Как ни досадно, подозреваю, что Микены для меня оказались только предлогом, и я здесь настроился, собственно говоря, критиковать общество потребления. Однако, хотя я отдаю себе отчет в скромных своих возможностях, позвольте мне все же надеяться, что вы увидите за этим и нечто большее. Микенское общество было именно таким, или почти таким, каким я его описал, — это научно установленный факт; по крайней мере такова была правящая прослойка и примыкающие к ней, ей подражающие средние слои, особенно же в сравнении с дорийцами.
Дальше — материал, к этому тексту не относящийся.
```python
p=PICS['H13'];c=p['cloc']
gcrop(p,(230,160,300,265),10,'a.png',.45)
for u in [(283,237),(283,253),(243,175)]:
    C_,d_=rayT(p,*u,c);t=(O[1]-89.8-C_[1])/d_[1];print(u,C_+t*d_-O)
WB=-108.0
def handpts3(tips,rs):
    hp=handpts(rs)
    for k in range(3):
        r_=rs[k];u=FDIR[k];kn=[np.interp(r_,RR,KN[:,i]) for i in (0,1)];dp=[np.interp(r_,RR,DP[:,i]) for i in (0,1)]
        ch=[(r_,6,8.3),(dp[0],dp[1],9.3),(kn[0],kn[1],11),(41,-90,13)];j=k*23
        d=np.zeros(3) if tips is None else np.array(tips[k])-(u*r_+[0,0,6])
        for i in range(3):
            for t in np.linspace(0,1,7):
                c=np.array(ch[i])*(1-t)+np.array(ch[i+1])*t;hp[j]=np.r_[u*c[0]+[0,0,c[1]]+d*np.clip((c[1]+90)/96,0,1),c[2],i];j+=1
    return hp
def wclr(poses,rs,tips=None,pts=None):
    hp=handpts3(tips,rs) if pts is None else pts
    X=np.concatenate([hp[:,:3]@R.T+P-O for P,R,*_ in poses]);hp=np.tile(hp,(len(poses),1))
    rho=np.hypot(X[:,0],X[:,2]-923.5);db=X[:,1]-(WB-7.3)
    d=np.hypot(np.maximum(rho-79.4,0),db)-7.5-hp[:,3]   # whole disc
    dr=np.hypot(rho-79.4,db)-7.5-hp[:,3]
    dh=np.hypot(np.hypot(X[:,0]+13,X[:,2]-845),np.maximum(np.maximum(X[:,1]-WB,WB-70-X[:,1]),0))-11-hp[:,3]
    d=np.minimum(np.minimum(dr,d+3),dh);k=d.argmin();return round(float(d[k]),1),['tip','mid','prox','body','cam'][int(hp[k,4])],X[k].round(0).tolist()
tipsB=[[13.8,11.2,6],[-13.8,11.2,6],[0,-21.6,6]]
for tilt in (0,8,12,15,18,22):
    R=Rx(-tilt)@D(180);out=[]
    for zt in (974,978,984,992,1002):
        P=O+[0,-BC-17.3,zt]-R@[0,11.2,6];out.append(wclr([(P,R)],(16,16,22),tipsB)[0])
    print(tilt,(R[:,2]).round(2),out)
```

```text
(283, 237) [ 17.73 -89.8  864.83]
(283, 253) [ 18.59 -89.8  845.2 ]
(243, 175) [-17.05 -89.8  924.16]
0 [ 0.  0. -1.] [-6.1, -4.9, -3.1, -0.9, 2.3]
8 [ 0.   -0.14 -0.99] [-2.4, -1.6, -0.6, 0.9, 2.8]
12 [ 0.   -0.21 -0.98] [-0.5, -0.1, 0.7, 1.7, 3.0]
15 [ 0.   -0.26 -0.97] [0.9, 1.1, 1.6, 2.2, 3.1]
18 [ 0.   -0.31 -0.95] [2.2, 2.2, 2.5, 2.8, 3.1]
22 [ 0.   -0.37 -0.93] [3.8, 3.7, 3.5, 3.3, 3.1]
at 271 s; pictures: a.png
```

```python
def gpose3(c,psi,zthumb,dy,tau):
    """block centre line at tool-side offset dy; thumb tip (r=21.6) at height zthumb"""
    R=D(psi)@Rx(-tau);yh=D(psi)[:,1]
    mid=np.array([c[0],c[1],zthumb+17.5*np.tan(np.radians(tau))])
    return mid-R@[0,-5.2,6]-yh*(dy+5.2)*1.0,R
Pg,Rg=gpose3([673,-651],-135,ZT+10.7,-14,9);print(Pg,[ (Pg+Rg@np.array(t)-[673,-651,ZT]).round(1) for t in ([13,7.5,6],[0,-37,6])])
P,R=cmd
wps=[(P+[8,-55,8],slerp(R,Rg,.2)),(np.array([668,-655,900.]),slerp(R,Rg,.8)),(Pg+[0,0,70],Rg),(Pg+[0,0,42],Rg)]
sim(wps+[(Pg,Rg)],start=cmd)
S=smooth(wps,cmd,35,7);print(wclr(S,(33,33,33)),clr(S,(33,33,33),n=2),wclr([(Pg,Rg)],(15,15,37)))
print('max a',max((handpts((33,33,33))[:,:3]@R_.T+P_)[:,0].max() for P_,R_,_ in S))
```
А поскольку в нашем словаре уже имеются понятия «общество потребления» и «сословие праздных», мы вправе описывать Микены с помощью этих современных терминов. Точно так же как, зная симптомы, вправе назвать нынешним словом, например, болезнь Александра Великого, хотя в его время этого термина еще не знали. Из-за этого ни наше утверждение не обернется анахронизмом, ни смерть Александра Великого не превратится лишь в символ нынешней смертности от рака. Она останется просто его смертью, очень реальной смертью.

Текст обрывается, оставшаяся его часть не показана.